Without hesitation and in a way which surprised those about him for they had really no intention of making way for anyone, he cut a path through the crowd until he stood directly in front of the reception desk. The at
tractive young woman who worked there, about to attend to a querulous, extremely tired American gentleman, just docked that morning and who wanted to be taken immediately to his suite he declared, found herself drawn quite strangely to the newcomer and before she knew it she was asking him if she might help him.
‘I have a suite booked,’ he said. No more.
‘Yes sir, and your name?’
‘Here is my card.’
She took it nervously for really the gentleman was very … very forceful. She glanced at it and then at the register on the desk, then she smiled.

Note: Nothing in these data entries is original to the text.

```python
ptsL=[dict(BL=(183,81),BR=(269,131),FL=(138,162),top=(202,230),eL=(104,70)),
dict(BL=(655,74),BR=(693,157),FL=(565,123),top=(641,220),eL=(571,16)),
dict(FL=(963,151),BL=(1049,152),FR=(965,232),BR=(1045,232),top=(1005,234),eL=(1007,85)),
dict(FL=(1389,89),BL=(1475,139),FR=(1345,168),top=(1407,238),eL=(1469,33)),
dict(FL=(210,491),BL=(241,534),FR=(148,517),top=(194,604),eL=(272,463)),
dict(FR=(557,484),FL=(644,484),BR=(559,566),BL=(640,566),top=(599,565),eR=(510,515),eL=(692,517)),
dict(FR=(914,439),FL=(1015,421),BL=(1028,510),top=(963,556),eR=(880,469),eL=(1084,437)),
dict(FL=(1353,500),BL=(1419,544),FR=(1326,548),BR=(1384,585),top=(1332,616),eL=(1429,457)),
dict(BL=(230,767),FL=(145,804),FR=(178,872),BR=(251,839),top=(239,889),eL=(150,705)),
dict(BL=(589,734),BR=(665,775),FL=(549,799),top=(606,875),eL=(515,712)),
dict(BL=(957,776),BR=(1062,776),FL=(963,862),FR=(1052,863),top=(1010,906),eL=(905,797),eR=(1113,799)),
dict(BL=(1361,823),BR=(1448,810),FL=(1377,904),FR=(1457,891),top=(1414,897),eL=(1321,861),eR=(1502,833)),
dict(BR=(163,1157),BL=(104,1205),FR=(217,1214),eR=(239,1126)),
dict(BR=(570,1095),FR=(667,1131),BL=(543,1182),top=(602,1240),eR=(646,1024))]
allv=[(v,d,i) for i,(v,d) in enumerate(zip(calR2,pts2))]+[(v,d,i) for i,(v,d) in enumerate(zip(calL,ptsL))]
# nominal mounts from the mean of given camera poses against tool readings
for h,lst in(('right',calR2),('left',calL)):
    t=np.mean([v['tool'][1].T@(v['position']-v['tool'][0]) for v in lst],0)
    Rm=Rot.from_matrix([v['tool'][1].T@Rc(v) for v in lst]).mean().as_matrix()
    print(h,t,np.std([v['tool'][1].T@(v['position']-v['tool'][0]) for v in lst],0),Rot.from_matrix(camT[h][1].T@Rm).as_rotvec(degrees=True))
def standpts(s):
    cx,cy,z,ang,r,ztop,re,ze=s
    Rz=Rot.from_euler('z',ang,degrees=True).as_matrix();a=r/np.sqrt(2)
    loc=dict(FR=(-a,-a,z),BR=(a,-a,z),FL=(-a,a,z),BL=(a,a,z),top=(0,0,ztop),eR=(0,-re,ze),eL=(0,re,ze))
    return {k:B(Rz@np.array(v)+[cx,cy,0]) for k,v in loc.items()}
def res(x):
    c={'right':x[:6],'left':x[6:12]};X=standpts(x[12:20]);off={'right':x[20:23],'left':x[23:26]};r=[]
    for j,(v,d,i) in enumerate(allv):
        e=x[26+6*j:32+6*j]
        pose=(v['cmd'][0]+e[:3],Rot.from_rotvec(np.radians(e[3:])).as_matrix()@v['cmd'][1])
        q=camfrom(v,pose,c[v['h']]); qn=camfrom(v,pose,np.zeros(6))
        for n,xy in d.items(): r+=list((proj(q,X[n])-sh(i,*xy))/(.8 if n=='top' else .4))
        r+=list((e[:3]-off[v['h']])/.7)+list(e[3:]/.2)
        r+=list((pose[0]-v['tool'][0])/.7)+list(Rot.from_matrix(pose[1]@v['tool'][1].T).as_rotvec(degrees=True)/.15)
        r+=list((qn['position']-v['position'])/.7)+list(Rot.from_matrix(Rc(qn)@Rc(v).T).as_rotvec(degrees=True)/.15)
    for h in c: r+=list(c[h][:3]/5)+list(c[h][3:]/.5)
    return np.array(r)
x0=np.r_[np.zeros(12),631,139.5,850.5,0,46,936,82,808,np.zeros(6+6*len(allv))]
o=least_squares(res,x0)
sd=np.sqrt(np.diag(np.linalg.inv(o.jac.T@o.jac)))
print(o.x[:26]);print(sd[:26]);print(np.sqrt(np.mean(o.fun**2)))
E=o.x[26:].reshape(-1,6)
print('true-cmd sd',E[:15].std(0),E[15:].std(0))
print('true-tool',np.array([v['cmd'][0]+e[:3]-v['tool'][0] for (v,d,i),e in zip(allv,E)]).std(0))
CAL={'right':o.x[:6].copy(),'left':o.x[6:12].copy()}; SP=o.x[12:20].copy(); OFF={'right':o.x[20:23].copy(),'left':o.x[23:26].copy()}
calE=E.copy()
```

‘Aah yes sir, here it is, Mr …’
He cut her short abruptly. ‘My luggage is in a hansom cab outside. Have it brought to my room. Is that the key? Thank you,’ and before she could speak another word he had taken it from her and was making his way towards the lift. As he left, the hubbub which had died at his appearance, broke out again and the young receptionist forgot him as she was swamped again by the demands of the guests.
Meg had gone down to the basement that evening for only the second time in eighteen months for of all the working areas in the hotel in which she had hung about since starting work at the Adelphi, the cellar which contained the hotel’s famous turtles was the one she liked the least. Large steam-heated tanks contained up to 250 live turtles at a time and from these inexhaustible reservoirs turtle soup was sent all over the country, and even to Europe and America. At the height of the trade, an industry in itself and one very profitable to the hotel, more than fifty quarts of soup a day were sent out, much of it to London dealers who then directed it further afield. The situation was ironic for the turtle caught in the Gulf of Mexico was transported to Liverpool, turned into soup at the Adelphi and then returned to the New World! The reptiles often became tame enough to take the heart of a lettuce from an attendant’s hand whilst waiting for that same hand to decapitate it. Meg hated it. It was the one aspect of the hotel trade she abhorred, swearing that as she had no intention of serving turtle soup on any menu in her establishment she had no need of experience in the preparing of it, but a message had been left in the kitchens that she was to go there immediately.